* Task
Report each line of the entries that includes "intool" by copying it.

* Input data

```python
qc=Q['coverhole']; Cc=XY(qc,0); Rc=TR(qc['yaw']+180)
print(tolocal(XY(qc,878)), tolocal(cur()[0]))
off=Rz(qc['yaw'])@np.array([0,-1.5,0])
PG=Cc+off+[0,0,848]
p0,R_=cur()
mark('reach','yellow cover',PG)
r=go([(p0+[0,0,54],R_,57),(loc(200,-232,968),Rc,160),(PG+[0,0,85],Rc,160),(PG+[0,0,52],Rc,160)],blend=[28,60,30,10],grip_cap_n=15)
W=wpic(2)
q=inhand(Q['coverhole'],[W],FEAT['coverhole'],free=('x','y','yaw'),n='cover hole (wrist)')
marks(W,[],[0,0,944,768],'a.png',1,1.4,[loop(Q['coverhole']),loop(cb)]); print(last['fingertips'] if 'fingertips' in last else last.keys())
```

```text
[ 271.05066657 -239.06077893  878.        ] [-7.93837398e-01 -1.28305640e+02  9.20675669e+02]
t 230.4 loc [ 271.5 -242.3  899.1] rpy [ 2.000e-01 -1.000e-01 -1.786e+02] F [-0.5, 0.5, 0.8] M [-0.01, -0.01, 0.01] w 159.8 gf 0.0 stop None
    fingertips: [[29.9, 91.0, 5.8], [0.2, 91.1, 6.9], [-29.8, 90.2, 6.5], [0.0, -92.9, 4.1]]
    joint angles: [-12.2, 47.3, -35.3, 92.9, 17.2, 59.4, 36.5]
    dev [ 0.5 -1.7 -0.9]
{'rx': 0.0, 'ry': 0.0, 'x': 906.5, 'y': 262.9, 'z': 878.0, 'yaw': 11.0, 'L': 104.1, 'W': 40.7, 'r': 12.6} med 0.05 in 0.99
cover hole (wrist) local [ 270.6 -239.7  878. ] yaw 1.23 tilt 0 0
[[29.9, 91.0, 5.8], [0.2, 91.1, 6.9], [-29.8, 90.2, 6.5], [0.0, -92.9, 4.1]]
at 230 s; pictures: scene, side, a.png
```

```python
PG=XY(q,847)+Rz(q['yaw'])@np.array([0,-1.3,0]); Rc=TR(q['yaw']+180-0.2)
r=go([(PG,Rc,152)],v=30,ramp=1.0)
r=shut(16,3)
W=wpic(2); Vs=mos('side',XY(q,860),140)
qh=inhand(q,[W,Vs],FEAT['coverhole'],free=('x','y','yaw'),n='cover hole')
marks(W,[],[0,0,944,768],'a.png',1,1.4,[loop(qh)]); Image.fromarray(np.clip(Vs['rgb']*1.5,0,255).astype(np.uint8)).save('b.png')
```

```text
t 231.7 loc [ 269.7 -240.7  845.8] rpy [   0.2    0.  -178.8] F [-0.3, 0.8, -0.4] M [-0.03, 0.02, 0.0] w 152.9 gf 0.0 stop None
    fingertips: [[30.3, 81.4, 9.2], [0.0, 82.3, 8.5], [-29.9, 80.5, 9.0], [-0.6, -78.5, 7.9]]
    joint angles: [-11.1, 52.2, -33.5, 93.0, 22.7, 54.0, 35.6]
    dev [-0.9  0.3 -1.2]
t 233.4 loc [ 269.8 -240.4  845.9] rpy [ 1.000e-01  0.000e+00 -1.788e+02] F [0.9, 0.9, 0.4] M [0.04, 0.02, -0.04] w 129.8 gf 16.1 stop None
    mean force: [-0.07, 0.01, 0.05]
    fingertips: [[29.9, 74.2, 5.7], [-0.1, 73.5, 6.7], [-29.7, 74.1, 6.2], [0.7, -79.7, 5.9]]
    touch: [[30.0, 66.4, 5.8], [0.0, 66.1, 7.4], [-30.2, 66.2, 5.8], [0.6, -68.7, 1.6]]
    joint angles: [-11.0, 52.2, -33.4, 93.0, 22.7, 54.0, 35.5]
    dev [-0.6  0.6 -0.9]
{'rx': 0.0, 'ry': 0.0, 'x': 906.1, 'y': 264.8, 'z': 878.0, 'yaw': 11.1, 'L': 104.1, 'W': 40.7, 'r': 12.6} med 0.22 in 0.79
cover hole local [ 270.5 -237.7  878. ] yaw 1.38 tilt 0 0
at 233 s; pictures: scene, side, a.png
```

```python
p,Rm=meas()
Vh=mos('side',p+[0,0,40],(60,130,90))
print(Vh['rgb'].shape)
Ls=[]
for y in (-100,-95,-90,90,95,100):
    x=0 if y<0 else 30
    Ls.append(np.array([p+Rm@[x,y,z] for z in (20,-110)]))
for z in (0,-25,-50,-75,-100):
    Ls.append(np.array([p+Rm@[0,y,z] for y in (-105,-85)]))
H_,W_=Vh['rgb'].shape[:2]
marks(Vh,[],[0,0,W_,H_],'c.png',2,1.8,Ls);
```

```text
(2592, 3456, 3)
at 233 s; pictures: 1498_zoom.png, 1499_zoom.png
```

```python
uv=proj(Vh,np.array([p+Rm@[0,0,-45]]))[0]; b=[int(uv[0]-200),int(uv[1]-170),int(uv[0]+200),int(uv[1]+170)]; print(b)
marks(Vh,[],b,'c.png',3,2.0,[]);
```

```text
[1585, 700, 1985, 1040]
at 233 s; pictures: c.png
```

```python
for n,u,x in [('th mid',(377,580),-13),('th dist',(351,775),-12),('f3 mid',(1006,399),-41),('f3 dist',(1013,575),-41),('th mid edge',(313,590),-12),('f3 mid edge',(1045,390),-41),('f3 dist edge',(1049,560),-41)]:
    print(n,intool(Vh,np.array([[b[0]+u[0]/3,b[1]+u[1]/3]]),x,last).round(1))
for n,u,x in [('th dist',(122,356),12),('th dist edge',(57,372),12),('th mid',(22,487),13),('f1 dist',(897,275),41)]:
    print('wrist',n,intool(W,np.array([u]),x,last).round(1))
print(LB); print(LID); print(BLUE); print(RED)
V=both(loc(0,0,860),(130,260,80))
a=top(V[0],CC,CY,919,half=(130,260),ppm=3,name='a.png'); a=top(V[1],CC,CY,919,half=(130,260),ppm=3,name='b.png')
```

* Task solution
    print(n,intool(Vh,np.array([[b[0]+u[0]/3,b[1]+u[1]/3]]),x,last).round(1))
    print('wrist',n,intool(W,np.array([u]),x,last).round(1))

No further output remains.